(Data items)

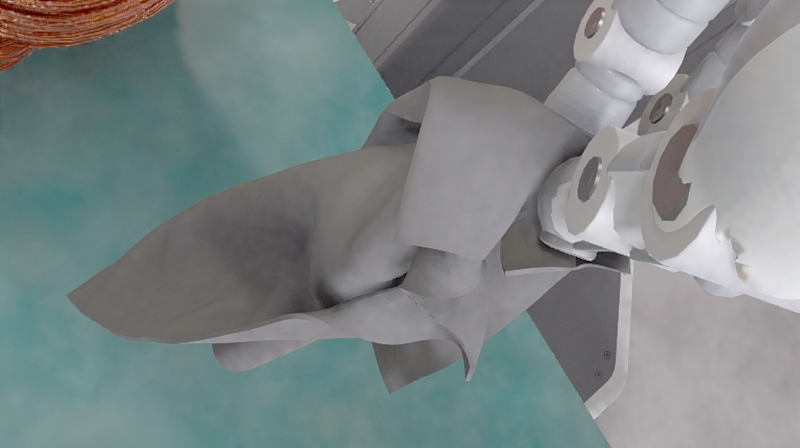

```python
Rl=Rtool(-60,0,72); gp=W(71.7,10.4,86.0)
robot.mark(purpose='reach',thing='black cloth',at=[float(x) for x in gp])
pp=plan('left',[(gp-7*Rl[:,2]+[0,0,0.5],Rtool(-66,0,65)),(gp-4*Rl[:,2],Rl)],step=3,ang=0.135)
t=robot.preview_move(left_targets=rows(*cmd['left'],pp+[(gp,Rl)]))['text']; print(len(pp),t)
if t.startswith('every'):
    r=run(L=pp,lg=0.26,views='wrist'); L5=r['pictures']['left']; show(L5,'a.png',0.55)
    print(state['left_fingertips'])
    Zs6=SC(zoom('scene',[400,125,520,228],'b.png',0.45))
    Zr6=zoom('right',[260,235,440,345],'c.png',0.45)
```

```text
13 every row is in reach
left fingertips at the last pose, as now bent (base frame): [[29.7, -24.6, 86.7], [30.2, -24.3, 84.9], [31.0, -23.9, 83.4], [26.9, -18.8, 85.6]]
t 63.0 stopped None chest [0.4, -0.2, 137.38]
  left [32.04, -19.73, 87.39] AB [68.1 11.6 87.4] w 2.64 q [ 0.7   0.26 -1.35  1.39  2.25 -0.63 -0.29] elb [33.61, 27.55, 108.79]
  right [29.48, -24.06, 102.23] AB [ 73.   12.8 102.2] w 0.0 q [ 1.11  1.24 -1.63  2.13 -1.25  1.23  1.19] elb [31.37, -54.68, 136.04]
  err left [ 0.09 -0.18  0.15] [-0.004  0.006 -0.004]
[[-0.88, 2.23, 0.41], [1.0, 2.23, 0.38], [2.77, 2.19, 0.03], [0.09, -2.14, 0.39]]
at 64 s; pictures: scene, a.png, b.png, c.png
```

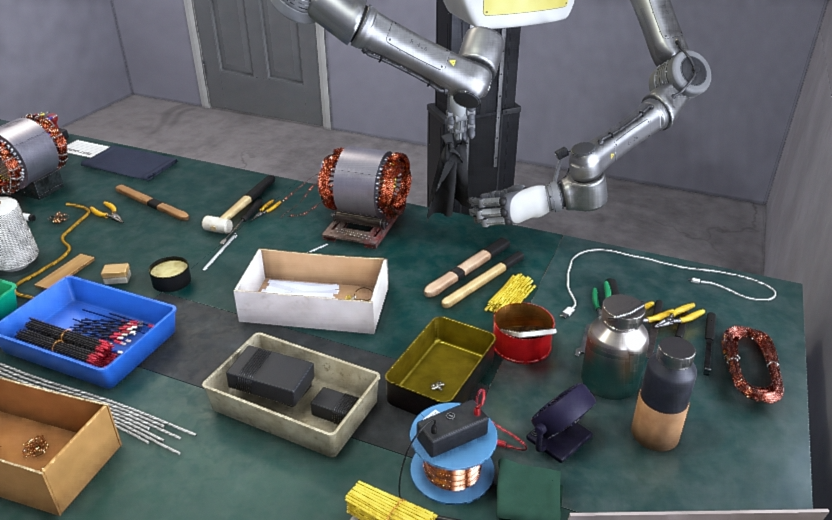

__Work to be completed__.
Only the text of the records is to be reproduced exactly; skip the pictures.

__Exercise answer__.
```python
Rl=Rtool(-60,0,72); gp=W(71.7,10.4,86.0)
robot.mark(purpose='reach',thing='black cloth',at=[float(x) for x in gp])
pp=plan('left',[(gp-7*Rl[:,2]+[0,0,0.5],Rtool(-66,0,65)),(gp-4*Rl[:,2],Rl)],step=3,ang=0.135)
t=robot.preview_move(left_targets=rows(*cmd['left'],pp+[(gp,Rl)]))['text']; print(len(pp),t)
if t.startswith('every'):
    r=run(L=pp,lg=0.26,views='wrist'); L5=r['pictures']['left']; show(L5,'a.png',0.55)
    print(state['left_fingertips'])
    Zs6=SC(zoom('scene',[400,125,520,228],'b.png',0.45))
    Zr6=zoom('right',[260,235,440,345],'c.png',0.45)
```

```text
13 every row is in reach
left fingertips at the last pose, as now bent (base frame): [[29.7, -24.6, 86.7], [30.2, -24.3, 84.9], [31.0, -23.9, 83.4], [26.9, -18.8, 85.6]]
t 63.0 stopped None chest [0.4, -0.2, 137.38]
  left [32.04, -19.73, 87.39] AB [68.1 11.6 87.4] w 2.64 q [ 0.7   0.26 -1.35  1.39  2.25 -0.63 -0.29] elb [33.61, 27.55, 108.79]
  right [29.48, -24.06, 102.23] AB [ 73.   12.8 102.2] w 0.0 q [ 1.11  1.24 -1.63  2.13 -1.25  1.23  1.19] elb [31.37, -54.68, 136.04]
  err left [ 0.09 -0.18  0.15] [-0.004  0.006 -0.004]
[[-0.88, 2.23, 0.41], [1.0, 2.23, 0.38], [2.77, 2.19, 0.03], [0.09, -2.14, 0.39]]
at 64 s; pictures: scene, a.png, b.png, c.png
```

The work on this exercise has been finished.